Bartlett Pear Pie

High on a hill, a large, old pear tree dominated the corner of the orchard on my grandparents' farm.  On a sunny summer day, I could see the world from there.   My fondest memories are rooted on that farm.   When the end of summer saw the ripening of pears, I'd often compete with the yellow jackets for the nicest, ripest fruit.  During those years, my mother contributed a special pear pie recipe to the church cookbook.  I still have that cookbook and I still make that pear pie.  Have to share again.

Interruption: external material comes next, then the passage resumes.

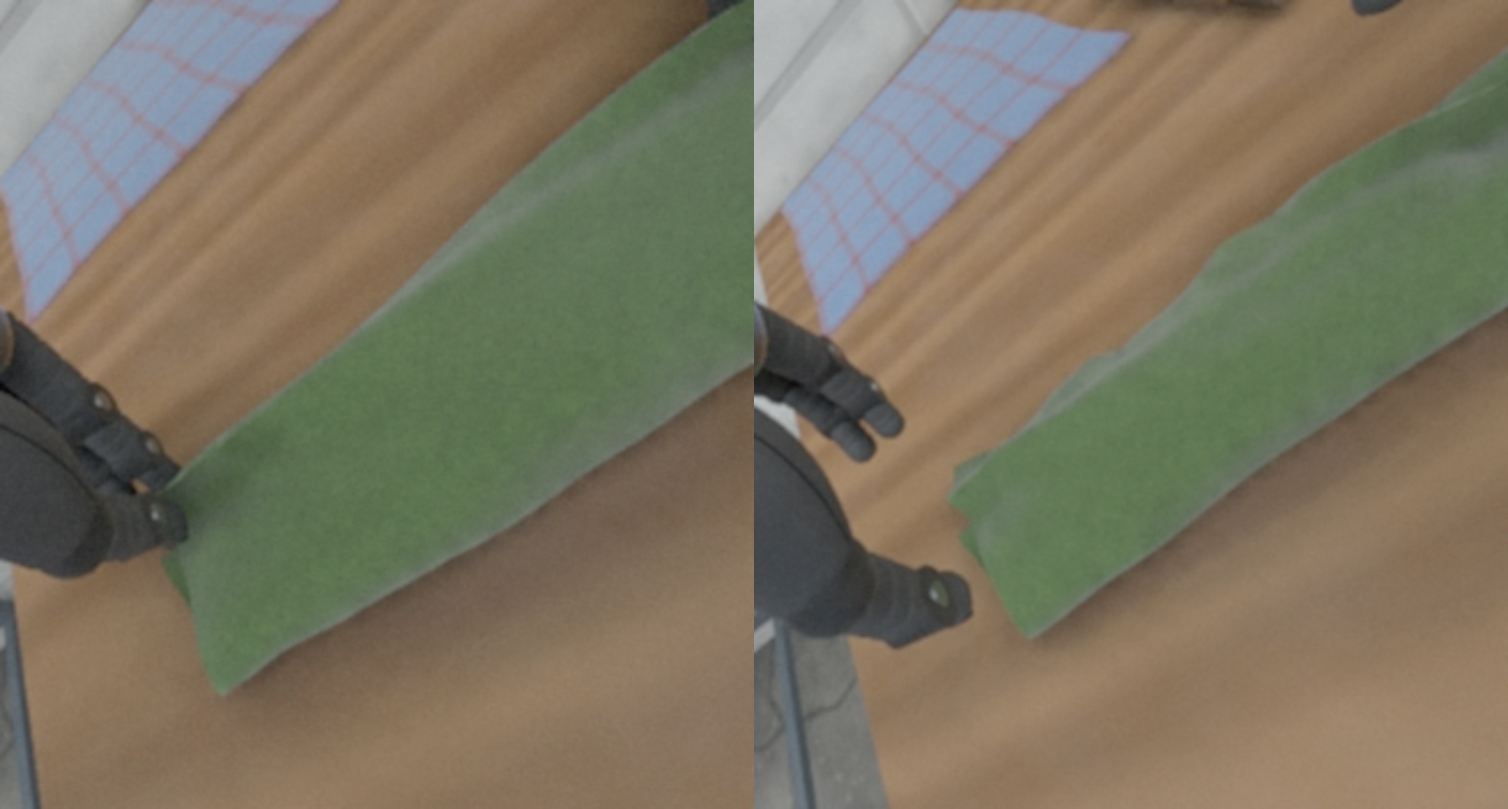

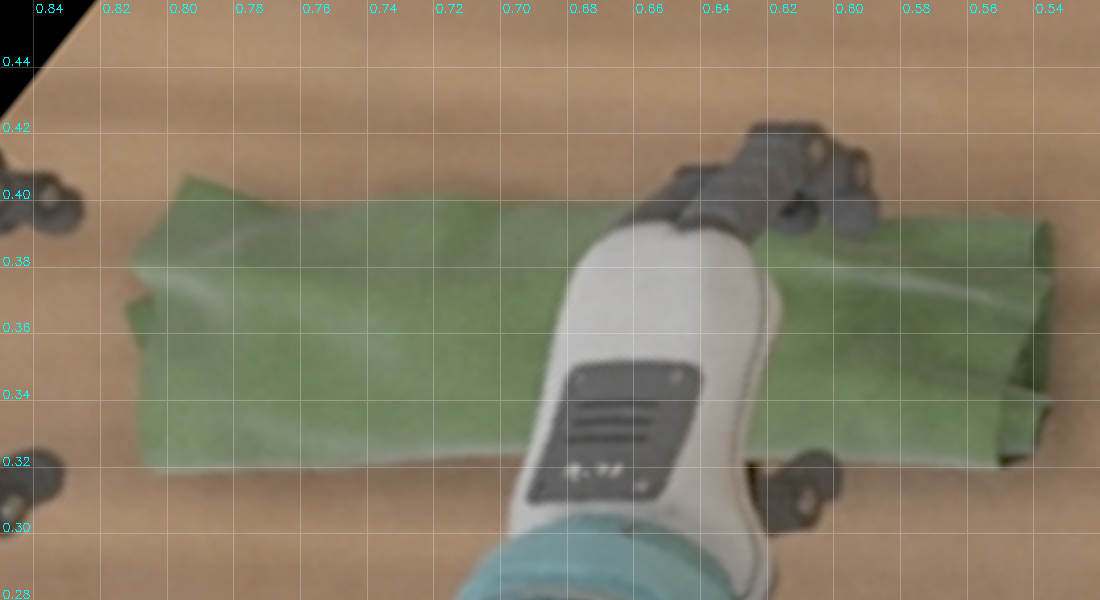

Print copy of recipe can be accessed via this link Pear Pie Recipe



PEAR PIE --

Heat oven to 450 degrees (You will turn down to 350 after 10 minutes of baking.)

Combine:

Unbaked pie crust  (bottom layer only.  Store bought or homemade)  

1/4 cup butter, chilled

1 cup sugar

1/2 cup flour

1 tsp. cinnamon (original had 1/2 tsp.)

5-6 ripe Bartlett Pears, sliced

Blend the dry ingredients, add the butter cutting it up into smaller chunks over the dry mix.



Use a pastry blender or two forks to make a crumbly mixture.  The butter should be evenly distributed and about the size of a pea or smaller.

Put half the crumble mixture in the bottom of an unbaked pie crust.


Top crumble mixture with sliced pears.
Finally add remaining crumble mix on top. . (If the pears are really ripe and juicy, don't use all the sugar crumble mix.  I used about a 1/4 of what was left this last time and it was perfect.)

Place pie on cookie sheet that has been covered with aluminum foil.

Bake for 10 minutes at 450 degrees, then turn down to 350 and bake for another 40 minutes or until top is a nice crunchy golden brown.






Original parish cookbook and myrtle wood rolling pin made by great uncle, Arnold.